We can see within these media conglomerates that there is a healthy dose of cynicism and disrespect for us, the audience, or rather, their product. Legacy media is not prepared for this current moment because that was never the goal in the first place. Media ownership is not interested in public welfare over their own interests. Otherwise, they would not continue expanding their conglomerates and monopolies that control the flow of information we are or are not receiving. Media conglomerates have now made data harvesting the cornerstone of their business models. It’s a new way for them to manipulate us and discriminate against us.
If we’re going to have a conversation about dismantling systemic oppression, then we need to have an earnest conversation about media conglomerates. If we want a media to truly see that Black Lives have always mattered, then we need to have a robust, independent media that isn’t controlled by interests looking to commodify a social movement without making any substantial changes to their company’s infrastructure. Amazon might have a #BlackLivesMatter banner splashed across its Prime Video page, but they’re spending billions on advertisements without providing their employees, 26.5 percent of whom are Black, with living wages or safe working conditions during COVID.

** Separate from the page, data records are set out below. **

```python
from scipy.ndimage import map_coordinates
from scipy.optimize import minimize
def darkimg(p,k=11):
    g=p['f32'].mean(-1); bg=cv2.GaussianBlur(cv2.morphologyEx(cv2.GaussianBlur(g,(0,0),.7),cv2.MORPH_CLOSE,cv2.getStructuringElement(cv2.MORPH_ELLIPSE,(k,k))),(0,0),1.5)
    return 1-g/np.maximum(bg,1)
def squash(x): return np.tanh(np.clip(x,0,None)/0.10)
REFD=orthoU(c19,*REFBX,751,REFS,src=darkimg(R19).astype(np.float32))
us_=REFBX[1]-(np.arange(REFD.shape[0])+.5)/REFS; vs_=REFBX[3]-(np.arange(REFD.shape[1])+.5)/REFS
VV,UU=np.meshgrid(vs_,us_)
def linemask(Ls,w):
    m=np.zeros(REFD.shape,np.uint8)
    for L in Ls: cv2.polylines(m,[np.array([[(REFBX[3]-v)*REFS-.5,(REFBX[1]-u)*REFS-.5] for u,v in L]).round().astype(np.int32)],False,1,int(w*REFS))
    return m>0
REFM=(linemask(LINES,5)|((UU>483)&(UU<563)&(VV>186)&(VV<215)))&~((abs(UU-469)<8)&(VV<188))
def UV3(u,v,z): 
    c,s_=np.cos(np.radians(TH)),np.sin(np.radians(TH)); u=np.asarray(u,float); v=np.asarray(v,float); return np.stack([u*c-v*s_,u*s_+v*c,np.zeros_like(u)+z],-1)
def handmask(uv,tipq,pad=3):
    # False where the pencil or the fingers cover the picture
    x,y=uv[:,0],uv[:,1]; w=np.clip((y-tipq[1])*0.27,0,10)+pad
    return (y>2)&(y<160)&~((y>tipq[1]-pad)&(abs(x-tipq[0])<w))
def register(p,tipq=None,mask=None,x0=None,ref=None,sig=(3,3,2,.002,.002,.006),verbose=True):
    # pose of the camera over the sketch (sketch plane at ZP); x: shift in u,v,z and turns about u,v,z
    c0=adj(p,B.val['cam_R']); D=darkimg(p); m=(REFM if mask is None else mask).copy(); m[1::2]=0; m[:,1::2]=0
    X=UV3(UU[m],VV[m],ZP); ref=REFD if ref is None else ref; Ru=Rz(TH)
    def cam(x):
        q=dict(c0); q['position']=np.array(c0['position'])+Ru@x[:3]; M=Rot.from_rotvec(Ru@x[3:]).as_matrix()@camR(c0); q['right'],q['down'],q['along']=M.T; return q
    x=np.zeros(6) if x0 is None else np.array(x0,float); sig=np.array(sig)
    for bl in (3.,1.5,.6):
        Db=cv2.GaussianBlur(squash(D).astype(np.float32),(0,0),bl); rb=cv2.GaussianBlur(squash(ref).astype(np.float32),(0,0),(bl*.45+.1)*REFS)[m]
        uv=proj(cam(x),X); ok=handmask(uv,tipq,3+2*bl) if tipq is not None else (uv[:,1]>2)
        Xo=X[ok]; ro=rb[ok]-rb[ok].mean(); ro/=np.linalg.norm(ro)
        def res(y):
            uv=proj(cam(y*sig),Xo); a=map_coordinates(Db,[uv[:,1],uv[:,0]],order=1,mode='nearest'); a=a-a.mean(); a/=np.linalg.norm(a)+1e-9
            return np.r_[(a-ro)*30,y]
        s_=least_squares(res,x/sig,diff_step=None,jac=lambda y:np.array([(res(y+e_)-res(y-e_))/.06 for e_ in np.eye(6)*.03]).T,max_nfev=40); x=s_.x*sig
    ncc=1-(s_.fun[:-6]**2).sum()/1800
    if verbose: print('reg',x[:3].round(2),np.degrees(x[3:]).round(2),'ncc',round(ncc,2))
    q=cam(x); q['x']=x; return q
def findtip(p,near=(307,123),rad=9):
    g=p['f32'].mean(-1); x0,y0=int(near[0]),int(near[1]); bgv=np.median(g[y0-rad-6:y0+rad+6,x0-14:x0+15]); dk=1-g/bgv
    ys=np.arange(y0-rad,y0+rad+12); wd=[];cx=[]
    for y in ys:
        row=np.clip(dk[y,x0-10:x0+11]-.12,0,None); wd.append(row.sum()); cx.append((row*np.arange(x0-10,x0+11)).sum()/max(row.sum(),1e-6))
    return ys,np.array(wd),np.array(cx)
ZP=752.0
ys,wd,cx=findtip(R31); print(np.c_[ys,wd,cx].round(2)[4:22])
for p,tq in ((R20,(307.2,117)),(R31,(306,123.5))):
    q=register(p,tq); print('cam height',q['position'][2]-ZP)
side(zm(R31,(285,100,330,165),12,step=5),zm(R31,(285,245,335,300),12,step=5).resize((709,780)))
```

If we’re going to examine institutions that have shown not to have our best interests in mind, like local governments that flood our drinking waters with lead, or police that execute us in public, then we must also look at media conglomerates that manufacture our consent. We need to admit that many of these institutions are functioning just as they were constructed: to put profit of wealthy white men above public health and safety. We need the will and the policy to dismantle these dangerous institutions.